BewitchedandBothered Posted April 1, 2012 Posted April 1, 2012 My husband left me four years ago after we had been happily married for almost forty years. Of course I was devastated and begged him to stay for the sake of the children but he left anyway and remarried with undue haste. I thought it was in very poor taste that they wed days after the divorce was finalised, on the anniversary of the day he left me. Today was crisp and clear and I knew he would be out walking, so I drove past his house. They were working in the garden. The garden that was mine. I always worked in the garden on days like today, and he went walking. They were laughing and fooling around and i just hurried past before they could see me and came home. I had hoped to take a few cuttings to grow in pots on my windowsill as my garden is very small and shaded and the cats lie on everything I plant there.

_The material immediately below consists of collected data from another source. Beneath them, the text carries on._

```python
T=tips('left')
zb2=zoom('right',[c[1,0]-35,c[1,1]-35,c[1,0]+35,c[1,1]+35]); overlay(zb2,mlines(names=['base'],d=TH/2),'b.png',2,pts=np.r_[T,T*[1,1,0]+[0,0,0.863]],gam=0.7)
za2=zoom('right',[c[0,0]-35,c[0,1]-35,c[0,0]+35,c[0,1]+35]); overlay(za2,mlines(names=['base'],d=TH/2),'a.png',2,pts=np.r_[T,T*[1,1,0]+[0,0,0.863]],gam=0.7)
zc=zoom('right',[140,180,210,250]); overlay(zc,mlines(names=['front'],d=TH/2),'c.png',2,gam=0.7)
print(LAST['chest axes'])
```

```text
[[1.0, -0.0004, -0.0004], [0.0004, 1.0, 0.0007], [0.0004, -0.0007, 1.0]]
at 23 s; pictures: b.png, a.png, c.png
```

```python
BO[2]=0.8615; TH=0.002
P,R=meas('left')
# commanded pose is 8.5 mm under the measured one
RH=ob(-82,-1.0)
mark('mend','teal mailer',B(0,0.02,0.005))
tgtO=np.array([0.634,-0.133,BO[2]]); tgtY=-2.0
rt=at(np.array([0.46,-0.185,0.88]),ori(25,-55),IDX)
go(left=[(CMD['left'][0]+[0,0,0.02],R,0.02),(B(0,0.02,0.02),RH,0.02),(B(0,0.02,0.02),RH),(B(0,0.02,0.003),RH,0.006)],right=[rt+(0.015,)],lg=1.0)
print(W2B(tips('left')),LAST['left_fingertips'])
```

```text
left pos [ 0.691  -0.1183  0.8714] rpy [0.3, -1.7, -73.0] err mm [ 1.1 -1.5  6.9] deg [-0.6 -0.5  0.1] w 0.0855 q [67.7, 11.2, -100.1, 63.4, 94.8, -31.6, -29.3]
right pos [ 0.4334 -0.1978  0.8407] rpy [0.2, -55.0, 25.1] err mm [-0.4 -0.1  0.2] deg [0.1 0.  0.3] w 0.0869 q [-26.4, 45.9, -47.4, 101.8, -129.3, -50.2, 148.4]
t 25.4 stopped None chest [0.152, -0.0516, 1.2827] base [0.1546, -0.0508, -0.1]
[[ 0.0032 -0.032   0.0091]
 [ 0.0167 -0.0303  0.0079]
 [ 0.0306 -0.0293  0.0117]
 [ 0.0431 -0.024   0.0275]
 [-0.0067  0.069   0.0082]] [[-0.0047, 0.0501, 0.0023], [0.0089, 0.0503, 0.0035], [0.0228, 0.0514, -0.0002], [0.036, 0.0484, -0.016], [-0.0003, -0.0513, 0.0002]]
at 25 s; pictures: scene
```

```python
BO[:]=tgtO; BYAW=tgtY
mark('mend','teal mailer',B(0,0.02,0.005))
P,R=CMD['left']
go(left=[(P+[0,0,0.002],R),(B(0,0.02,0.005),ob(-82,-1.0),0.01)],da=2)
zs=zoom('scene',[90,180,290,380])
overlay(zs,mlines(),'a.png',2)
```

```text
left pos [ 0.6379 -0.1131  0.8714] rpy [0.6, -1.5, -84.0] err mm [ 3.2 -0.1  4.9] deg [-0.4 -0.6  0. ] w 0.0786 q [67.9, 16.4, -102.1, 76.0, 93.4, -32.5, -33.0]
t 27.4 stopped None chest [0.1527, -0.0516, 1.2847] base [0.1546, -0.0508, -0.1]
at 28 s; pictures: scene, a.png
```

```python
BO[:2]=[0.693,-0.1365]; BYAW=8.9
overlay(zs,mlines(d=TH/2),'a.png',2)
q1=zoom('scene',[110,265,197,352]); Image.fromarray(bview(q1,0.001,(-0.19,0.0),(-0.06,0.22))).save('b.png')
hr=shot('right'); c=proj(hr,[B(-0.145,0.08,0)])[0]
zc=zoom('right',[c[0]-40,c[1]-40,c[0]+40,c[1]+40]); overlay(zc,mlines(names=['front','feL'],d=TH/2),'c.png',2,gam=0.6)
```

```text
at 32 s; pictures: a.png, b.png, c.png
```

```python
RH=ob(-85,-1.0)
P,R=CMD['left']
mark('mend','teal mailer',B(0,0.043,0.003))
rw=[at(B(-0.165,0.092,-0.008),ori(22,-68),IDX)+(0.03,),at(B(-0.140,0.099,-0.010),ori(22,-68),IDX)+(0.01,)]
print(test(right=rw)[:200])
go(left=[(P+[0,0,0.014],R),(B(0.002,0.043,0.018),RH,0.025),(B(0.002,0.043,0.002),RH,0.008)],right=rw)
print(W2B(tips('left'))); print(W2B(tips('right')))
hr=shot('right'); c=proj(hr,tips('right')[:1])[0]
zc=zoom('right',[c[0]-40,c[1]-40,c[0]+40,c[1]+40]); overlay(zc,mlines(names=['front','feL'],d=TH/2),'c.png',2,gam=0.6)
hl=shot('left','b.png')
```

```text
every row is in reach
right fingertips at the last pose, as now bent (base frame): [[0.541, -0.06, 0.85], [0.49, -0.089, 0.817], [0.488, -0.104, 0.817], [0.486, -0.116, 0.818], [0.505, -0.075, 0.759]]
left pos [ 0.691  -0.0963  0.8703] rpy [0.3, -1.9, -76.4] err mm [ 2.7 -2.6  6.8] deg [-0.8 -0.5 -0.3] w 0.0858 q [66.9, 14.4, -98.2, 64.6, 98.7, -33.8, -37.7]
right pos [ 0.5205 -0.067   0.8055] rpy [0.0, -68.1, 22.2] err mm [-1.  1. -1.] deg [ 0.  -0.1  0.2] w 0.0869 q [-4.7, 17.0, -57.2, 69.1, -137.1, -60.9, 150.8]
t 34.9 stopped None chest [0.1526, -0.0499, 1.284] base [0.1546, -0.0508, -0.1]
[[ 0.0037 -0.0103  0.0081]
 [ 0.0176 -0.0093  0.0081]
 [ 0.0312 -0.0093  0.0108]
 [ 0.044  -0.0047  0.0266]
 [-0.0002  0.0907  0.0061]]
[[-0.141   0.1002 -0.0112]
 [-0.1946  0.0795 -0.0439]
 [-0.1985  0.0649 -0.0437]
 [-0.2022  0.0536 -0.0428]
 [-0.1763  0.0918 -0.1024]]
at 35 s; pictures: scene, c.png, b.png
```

But instead I came home and cooked a big lunch in case the children came to visit. This season was always my favourite. But the children have left and the house feels so empty and everything reminds me of how things were, before. My friends are all married with families of their own and grandchildren Everywhere are reminders of what was. How does one ever move on? You have 40 years of memories with this fellow; it is only natural that even after 4 years, it will creep up on you. If I left, I would have taken the garden with me/dug up my plantings and planted them at my new place. I kid you not. I am an avid gardener and I would be damned if a new lover would have her hands in it. But that is neither here nor there. You say your kids are grown/moved out===you will have grandkids some day and your family will be bigger:) No worries about that:) Right now you are suffering empty nest and lamenting over your ex. Time to live for YOU. Since you can't very well go over to that house for new clippings, get some tulip bulbs, daffodils, hyacinths...anything that will spruce things up for you. Put them in pretty pots; the scent of the hyacinth will make you feel happy:) Also, try not to drive by there:( It will only trigger sad feelings and after all you have been through, you don't need that anymore. It's time for you to heal and be for YOU. This is all about you now; doing fun things, maybe take group bus trips; see the sites and have fun. You deserve this. Make new memories:)
Author Benedictatu Posted May 28, 2012 Author Posted May 28, 2012 I have to sell my house now because I am being downsized and will only have a parttime job and can't afford my house anymore so I will have to move to a small house without a garden or maybe even a flat. I bought a big house so the children could stay but they have left and when they visit they don't stay over they mostly don't eve have lunch they just drop by and then go off again quickly as if they don't really enjoy being there. I spent a lot of money on the garden here even though I knew I would have to sell and my son told me I was being very stupid wasting money when I should be saving up because I am going to be downsized but I needed to make the garden look beautiful because I was feeling so unhappy about everything and I wanted it to look nice. Now I am just sad that I have made it nice and I will have to leave it and someone else will be getting the pleasure from it. I am also going to have to sell my car which is good because I wont be able to drive past their house anymore and see them all happy in their garden but I will still think about it and I will ask the children to steal cuttings that I can grow in pots on the windowsill in a new house or flat when I have to move but right now I would rather spend money on my garden even than fixing the roof which I know I have to do otherwise no one will buy my house but then I don't really want to sell it and it's one of the few pleasures I have to work in my garden and remember how happy we use to be.